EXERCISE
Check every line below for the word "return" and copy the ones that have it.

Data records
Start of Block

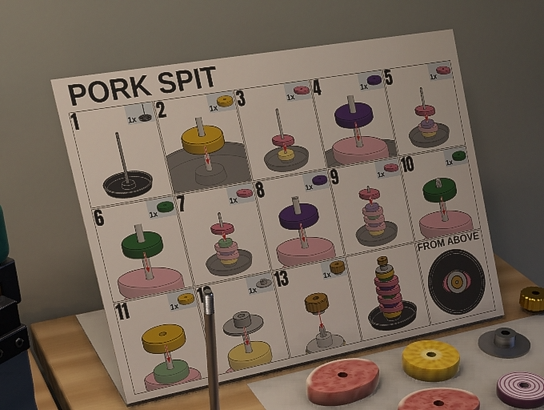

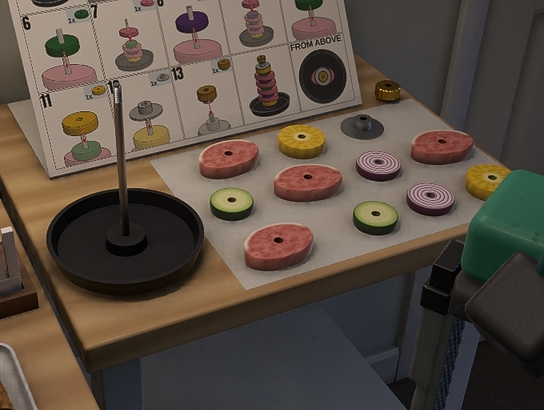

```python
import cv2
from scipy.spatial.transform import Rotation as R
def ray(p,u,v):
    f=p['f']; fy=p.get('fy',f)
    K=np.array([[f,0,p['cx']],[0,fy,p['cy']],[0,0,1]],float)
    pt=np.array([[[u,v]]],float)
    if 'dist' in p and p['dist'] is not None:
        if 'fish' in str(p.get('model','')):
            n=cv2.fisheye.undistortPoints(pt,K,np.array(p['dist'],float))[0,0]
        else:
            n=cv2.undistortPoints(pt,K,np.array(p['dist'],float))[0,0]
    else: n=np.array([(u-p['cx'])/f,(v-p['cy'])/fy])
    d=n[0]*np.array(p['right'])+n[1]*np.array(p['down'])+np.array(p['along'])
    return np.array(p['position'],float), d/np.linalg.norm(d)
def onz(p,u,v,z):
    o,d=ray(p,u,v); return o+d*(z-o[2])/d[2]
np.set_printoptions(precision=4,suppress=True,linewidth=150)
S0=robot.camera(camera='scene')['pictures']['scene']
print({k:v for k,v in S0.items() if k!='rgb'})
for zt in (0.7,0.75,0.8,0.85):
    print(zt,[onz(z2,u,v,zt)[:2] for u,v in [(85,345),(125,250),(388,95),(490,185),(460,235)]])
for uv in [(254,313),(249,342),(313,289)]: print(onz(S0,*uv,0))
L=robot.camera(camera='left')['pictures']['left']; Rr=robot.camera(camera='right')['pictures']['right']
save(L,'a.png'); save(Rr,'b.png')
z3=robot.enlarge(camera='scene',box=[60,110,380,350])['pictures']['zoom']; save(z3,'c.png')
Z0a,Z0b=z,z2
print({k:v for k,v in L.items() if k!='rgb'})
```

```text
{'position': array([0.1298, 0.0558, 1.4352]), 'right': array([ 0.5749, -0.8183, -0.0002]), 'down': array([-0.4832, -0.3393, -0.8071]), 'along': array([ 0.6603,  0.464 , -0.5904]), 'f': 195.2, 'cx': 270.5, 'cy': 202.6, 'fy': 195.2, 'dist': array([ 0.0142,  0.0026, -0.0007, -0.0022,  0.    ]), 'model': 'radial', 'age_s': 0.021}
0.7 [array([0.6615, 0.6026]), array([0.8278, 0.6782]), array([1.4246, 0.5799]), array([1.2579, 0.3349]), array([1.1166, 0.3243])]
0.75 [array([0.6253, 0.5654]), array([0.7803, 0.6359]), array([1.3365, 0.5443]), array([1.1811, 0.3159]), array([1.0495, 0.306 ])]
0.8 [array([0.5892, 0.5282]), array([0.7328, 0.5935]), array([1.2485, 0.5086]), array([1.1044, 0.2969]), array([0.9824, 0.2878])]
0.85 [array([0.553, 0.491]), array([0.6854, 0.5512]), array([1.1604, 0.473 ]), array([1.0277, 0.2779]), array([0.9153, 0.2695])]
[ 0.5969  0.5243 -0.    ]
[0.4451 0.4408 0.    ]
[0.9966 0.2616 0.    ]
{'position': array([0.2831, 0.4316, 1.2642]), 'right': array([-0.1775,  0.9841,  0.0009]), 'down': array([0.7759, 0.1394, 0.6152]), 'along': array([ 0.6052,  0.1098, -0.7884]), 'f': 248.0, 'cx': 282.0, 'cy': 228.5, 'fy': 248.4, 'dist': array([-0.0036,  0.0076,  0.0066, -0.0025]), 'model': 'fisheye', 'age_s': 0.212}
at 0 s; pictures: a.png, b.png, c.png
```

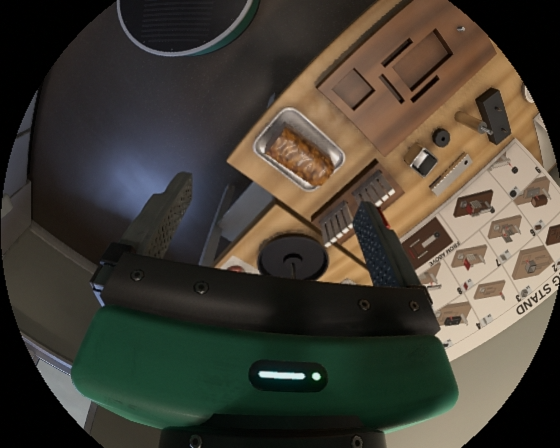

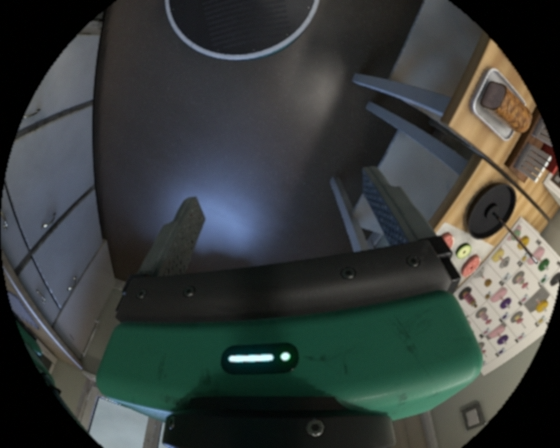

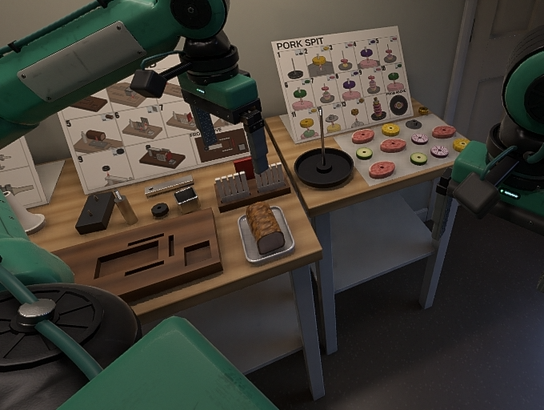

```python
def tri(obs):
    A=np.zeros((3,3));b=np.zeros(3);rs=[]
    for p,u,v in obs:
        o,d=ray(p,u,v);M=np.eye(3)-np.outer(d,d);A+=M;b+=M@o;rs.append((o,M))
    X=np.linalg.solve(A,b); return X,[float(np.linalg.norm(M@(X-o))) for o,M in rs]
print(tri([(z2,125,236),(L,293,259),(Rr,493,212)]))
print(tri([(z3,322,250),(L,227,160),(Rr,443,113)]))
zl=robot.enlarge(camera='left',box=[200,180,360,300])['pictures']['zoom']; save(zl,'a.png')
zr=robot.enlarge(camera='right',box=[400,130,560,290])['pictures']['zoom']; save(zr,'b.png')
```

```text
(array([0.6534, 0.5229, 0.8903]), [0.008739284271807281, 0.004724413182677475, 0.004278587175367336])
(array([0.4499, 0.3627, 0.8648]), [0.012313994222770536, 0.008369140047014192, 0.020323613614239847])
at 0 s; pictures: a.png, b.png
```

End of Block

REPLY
    return np.array(p['position'],float), d/np.linalg.norm(d)
    o,d=ray(p,u,v); return o+d*(z-o[2])/d[2]
    X=np.linalg.solve(A,b); return X,[float(np.linalg.norm(M@(X-o))) for o,M in rs]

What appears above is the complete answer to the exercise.